И Аркадий, презрительным движением отбрасывая списки, перекрывал шумы цеха раскатистым:
— Отказываюсь, вот и все!
Валя вспоминала робкую тень, когда-то маячившую возле Аларчина моста и подстерегавшую ее на остановках, у ворот, в Доме культуры — везде, куда бы она ни пошла. Она вспоминала вечер, когда он без спросу ворвался к ней, не только в ее комнату — в ее жизнь и душу он тогда ворвался без спросу. Она перебирала в памяти все, что было после того вечера. И удивлялась, что вот он сидит тут, не оглядываясь на нее и, возможно, не думая о ней, и что он самый близкий ее друг, а отношения их так запутаны, что невозможно разобраться, и уж совсем невозможно предсказать — чем все кончится.
Самым странным было то, что он в точности держал слово, данное в тот вечер. Он никогда ни прямо, ни намеком не говорил о своей любви. Тогда, перед уходом, он сорвал листок календаря и спрятал его в карман, а ей сказал:
— Вот, Валя. В этот самый день через год ты мне сама скажешь, что найдешь нужным. Скажешь: нет! — и это будет конец нашему знакомству. Запомнишь число?

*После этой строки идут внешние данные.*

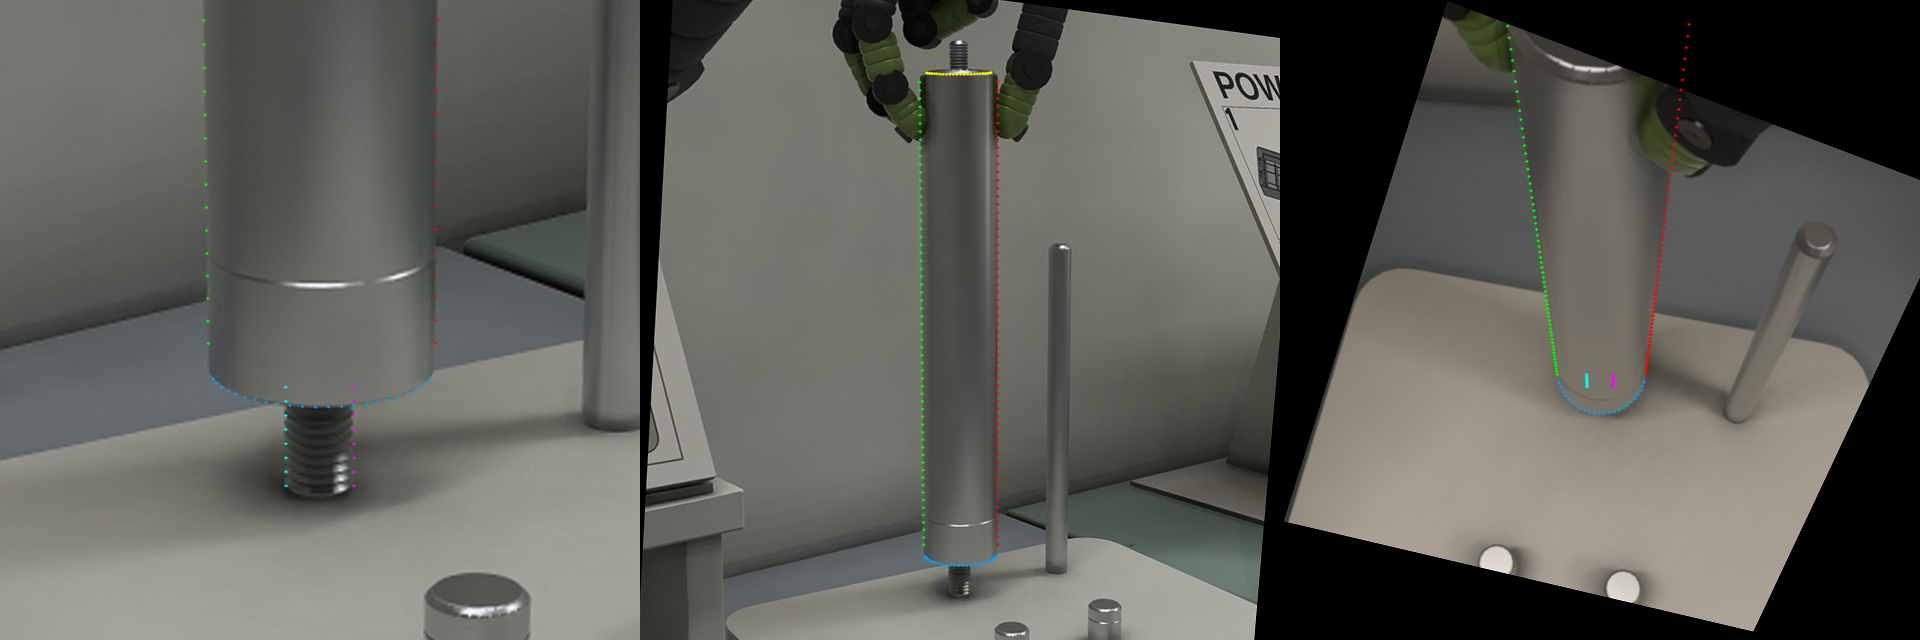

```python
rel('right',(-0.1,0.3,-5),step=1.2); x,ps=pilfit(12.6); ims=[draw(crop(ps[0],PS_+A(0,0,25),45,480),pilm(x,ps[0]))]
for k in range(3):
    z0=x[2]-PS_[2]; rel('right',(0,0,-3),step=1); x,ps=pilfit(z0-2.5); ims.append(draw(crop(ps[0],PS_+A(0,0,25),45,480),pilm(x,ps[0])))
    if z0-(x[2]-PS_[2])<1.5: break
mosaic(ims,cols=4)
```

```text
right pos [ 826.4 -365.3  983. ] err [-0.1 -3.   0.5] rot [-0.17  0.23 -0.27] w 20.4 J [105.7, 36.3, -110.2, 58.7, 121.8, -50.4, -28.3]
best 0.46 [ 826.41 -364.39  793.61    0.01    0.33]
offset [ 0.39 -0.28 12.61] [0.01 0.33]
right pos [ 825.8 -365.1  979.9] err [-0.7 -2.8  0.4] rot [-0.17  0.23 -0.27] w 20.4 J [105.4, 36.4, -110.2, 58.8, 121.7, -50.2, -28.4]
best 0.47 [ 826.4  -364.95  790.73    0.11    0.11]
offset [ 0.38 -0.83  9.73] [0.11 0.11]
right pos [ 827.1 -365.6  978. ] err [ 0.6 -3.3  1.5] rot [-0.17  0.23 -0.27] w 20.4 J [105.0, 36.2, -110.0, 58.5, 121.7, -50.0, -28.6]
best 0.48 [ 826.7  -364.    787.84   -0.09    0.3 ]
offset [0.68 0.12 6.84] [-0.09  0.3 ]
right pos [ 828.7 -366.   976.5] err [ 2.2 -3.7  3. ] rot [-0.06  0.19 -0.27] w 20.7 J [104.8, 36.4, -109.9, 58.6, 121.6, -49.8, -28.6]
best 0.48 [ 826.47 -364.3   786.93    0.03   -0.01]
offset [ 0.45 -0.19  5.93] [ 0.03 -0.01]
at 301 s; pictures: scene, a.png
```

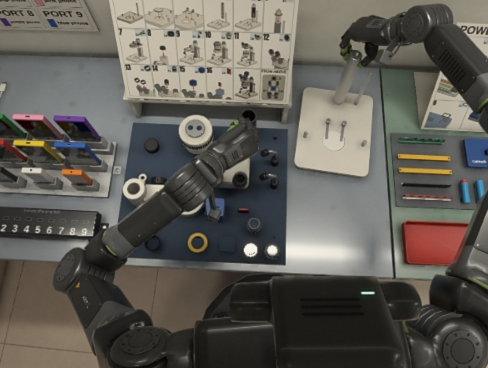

Она кивнула, но он оторвал следующий листок, сунул ей в руки и пошутил:
— Даю тебе скидку еще на сутки.
С тех пор он запросто приходил к ней домой, с получки приносил пирожные или конфеты, иногда цветы. Однажды он починил ей треснувшую раму.
Соседки любопытствовали:
— Жених, Валечка? Смущаясь, она отвечала:
— Ой, сама не знаю.
Они катались на лодке и гуляли на Островах, дважды ездили за город, один раз ночевали в деревне у дальней родственницы Аркадия, причем взяли лодку и уплыли по озеру так далеко, что вернулись к трем часам ночи; хозяйка не без воркотни пустила Валю в дом, а Аркадий устроился на сеновале и потом хвастал, что там было чудесно. Аркадий читал те же книги, что читала она, а порой и сам приносил ей новую интересную книгу. Они вместе волновались перед премьерой «Русского вопроса», и оба с успехом сыграли свои роли, хотя Валя посмеивалась, что ярославский добрый молодец все-таки выглядывал из-под шкуры истинного американца, на что Аркадий отвечал, что пожившей, усталой женщины из нее тоже не получилось.
Все это было хорошо, но они часто ссорились, а за последнее время почти не бывало у них встреч без споров и раздражения. Они препирались из-за книг и из-за погоды, из-за того, кому грести и где ехать — в душном вагоне или на площадке, продуваемой сквозняком. Иногда он вздыхал, что второй такой спорщицы нет во всем свете. Правда, он тоже был не из покладистых, но после каждого спора становился задумчив и печален.
Спохватившись, она давала себе слово не раздражаться и затихала. Она не узнавала себя и жалела Аркадия. Но что было делать, если у нее все кипело внутри, если ей хотелось, чтобы он говорил как раз тогда, когда он молчал, если он брал ее под руку в то время, как ей это мешало, и забывал предложить ей руку тогда, когда нужно было. Ее злило, что в цехе он держался в стороне от нее, как посторонний, а потом злило, если он при всех подходил к ней. Она скучала без него и раздражалась в его присутствии. Ей казалось, что жизнь приговорила ее к Аркадию до того, как она сама его выбрала, и она всем существом сопротивлялась. Она была почти уверена, что в назначенный срок скажет «нет!», и в то же время пугалась мысли, что он уйдет.
А с недавних пор Аркадий сам отдалился от нее. Приходил он реже, и если они расставались во вторник, он заговаривал с нею не о завтрашнем вечере, а спрашивал, не пойдет ли она с ним в кино в субботу.